Police arrested Wile E. Coyote in the early hours of this morning.
The bumbling cartoon character, who previously only targeted the elusive roadrunner, was given up by his ISIS accomplices and named as chief bomb-maker of the rather shit bomb that went off on a London tube train.
“We raided Mr Coyote’s Corydon flat in the early hours of this morning.” confirmed Officer Simon Williams.
“Upon our entry, the animal held up a small placard that read “YIKES!” before sprinting through a wall, leaving a coyote-shaped hole.

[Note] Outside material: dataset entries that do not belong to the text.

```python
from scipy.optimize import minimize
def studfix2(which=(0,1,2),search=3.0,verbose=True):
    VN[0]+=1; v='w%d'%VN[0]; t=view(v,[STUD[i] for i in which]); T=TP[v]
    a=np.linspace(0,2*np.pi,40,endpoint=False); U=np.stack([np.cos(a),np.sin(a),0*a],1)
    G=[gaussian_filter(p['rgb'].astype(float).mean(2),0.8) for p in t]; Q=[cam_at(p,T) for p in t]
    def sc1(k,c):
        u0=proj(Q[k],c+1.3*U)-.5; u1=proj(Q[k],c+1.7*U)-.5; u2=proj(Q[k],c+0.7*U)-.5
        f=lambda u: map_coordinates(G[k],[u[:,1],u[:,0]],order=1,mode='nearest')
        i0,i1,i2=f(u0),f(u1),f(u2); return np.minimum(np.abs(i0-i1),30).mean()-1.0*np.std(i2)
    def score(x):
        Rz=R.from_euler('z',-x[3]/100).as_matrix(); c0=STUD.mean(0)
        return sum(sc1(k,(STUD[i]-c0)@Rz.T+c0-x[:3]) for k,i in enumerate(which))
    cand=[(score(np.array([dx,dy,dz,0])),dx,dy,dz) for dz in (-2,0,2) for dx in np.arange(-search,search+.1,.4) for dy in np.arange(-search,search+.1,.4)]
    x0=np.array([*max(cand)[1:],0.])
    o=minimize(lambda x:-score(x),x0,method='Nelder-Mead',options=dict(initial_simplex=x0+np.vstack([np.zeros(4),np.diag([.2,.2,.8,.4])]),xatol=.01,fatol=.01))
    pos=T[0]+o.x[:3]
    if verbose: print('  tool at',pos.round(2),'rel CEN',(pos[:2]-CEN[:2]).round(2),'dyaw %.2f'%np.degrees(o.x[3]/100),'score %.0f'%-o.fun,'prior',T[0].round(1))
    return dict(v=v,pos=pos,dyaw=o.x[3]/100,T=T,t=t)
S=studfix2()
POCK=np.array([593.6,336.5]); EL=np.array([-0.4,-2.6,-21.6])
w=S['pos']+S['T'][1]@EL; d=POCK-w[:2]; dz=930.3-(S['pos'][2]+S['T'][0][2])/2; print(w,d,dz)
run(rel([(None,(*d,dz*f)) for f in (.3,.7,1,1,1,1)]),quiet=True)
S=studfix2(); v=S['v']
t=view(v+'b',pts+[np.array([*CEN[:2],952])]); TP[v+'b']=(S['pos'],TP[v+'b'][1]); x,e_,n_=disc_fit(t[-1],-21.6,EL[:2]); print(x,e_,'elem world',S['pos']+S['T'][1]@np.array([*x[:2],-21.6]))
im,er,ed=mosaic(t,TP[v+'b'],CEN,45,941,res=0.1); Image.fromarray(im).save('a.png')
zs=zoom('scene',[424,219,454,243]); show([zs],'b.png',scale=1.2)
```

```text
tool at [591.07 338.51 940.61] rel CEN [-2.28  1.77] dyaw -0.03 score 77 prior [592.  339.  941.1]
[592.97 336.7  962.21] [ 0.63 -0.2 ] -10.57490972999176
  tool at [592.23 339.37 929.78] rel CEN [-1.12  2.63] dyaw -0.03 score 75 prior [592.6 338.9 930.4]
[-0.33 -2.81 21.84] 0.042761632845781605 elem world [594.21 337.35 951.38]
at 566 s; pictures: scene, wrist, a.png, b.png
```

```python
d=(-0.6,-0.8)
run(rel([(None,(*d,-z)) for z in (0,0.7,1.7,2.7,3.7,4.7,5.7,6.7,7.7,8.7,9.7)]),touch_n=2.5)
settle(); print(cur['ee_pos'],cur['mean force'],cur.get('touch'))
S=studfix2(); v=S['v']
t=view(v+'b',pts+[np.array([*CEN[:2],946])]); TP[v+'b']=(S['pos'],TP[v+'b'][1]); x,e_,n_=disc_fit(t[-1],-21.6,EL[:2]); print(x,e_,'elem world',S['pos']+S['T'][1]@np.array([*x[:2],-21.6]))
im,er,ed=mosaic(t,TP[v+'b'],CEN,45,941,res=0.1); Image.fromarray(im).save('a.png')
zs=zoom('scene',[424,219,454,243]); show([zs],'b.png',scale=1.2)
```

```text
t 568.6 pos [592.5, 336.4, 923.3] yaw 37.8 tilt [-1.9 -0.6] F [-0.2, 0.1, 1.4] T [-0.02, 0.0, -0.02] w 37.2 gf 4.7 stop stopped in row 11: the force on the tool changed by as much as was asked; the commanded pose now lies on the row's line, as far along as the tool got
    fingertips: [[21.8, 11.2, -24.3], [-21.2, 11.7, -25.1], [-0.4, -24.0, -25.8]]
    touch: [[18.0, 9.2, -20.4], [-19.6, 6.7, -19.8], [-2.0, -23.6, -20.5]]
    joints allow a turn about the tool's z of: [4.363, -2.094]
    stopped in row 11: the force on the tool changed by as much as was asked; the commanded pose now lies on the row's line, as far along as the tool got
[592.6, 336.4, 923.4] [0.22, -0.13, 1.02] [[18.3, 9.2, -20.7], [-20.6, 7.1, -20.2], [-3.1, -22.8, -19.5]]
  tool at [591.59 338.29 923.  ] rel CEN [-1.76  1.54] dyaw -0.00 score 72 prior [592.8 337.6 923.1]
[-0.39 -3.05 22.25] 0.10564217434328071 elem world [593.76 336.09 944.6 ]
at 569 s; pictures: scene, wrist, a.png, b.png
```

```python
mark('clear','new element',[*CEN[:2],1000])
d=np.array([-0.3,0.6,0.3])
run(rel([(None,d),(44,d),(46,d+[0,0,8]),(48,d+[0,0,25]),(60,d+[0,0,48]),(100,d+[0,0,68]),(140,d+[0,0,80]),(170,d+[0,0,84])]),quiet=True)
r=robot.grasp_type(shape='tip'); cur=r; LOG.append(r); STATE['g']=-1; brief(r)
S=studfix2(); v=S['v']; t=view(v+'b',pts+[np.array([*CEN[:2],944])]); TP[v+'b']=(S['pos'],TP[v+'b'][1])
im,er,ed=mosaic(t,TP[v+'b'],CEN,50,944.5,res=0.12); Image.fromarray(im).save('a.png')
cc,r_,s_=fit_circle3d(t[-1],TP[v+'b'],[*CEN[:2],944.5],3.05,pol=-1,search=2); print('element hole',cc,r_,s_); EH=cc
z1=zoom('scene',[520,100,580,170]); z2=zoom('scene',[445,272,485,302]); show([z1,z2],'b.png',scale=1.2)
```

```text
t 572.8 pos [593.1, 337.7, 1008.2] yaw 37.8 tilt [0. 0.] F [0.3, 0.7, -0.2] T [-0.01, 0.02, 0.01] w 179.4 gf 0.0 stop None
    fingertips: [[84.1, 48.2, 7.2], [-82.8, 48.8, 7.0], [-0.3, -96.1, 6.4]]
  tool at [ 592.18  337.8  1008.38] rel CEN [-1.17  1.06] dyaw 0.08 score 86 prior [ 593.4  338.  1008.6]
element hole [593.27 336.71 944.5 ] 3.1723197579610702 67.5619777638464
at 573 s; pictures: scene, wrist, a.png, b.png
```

“Luckily our officers were on the other side of the wall with a butterfly net, fully prepared for this scenario having watched the cartoons as young men.
“Our forensics team found large amounts of ACME explosives, massive red rockets with fuses coming out of them, and boxing gloves on springs.
“As per the bomb found on the London tube, all of these devices were tremendously bad in their build quality, to the extent that they would probably do more damage to the user than the intended target.”
A spokesperson for Mr Coyote said, “Wile E. absolutely denies these charges, and maintains that these devices are for very, very specific hunting purposes only.
“He has no sympathy with ISIS whatsoever; even a cartoon coyote that habitually falls from clifftops can see they’re a bunch of morons.”
A longtime acquaintance of Coyote was asked to comment but simply said “Meep meep”.